In only seconds, a human resources manager will determine whether your resume establishes you as the ideal applicant. However, many resumes never get past the initial screening stage because of common errors that candidates make -- such as failure to proofread, or not tailoring the contents to the job. Unless you pay attention to these matters -- and show how hiring you benefits the company -- your resume is probably headed for the trash can.
Bad Grammar and Misspellings
As often as candidates are reminded to do it, lack of proofreading plagues many resumes -- and it's usually a deal breaker for hiring managers who spot it, Florida State University recruiter Brent Miller explains, in an April 2012 column for "The Chronicle of Higher Education." The more misspellings and sentence fragments that a recruiter catches, the more likely it is that he will conclude that the job seeker doesn't pay attention to detail and isn't worth taking seriously.
Failure to Customize Resume
Sometimes a candidate has the right skills, but a hiring manager can't tell from the application. Every item on your resume must reflect the position that you hope to land, marketing strategist Ben Weiss asserts, in a July 2013 "U.S. News & World Report column." For example, if you can't correlate your work history with specific terms from the job description, it looks like you're applying for whatever position comes along -- and a recruiter won't bother contacting you.

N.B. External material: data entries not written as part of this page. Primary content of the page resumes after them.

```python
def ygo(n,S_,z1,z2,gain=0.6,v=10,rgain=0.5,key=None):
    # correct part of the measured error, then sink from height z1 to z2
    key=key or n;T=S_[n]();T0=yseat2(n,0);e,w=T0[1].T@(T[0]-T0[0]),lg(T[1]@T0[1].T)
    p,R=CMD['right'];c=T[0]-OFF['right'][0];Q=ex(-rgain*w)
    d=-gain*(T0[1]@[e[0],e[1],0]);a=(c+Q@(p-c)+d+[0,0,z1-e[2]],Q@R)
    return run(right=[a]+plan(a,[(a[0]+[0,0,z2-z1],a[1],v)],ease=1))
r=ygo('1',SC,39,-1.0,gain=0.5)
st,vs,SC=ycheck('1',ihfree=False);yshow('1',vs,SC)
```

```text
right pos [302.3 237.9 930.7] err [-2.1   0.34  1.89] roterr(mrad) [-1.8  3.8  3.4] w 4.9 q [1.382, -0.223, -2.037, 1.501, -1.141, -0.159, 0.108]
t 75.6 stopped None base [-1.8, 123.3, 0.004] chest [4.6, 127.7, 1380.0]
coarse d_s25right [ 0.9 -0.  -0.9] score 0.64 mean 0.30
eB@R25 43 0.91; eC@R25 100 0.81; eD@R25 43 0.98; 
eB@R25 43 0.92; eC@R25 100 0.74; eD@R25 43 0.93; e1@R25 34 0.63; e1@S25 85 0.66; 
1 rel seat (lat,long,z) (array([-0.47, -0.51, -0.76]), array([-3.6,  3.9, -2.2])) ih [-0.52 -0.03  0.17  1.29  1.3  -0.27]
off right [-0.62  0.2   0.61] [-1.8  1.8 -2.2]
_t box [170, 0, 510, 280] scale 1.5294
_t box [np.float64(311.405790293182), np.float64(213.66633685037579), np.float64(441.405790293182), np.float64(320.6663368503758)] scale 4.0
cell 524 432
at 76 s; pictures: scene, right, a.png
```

False or Misleading Information
Honesty is a core value that human resources managers expect in applicants. Any hints of deception -- whether it's omitting potentially unflattering material, or trying to pad your work history -- will prompt a hiring manager to toss your resume, Miller notes. Even if you make it past the initial screening, a background check may still uncover the extent of your deceptions. Either way, enough doubts will be raised to derail your chances of getting hired.
Lack of Minimum Credentials
In any job search, a human resource manager's top priority is helping companies decide which candidates offer the closest fit. If your resume doesn't match the job description's minimum credentials, don't expect to get an interview, says Christina Lord, a technical recruiter interviewed for a January 2013 "Forbes" magazine article by recruiting consultant Angela Smith. No amount of inflated verbiage will convince a recruiter to bring in a candidate who lacks the company's desired credentials. In that situation, he'll simply move on to someone else.
Lack of Specifics
As resources dry up in a tight economy, companies tend to favor candidates who can make immediate contributions. Your resume must demonstrate your potential impact with examples to make your case, Weiss advises. For example, a sales applicant should omit vague adjectives, like "hard-working," and focus on specific goals that he's achieved. If a recruiter can't tell how much value your hiring might add to the company, you won't get a call back.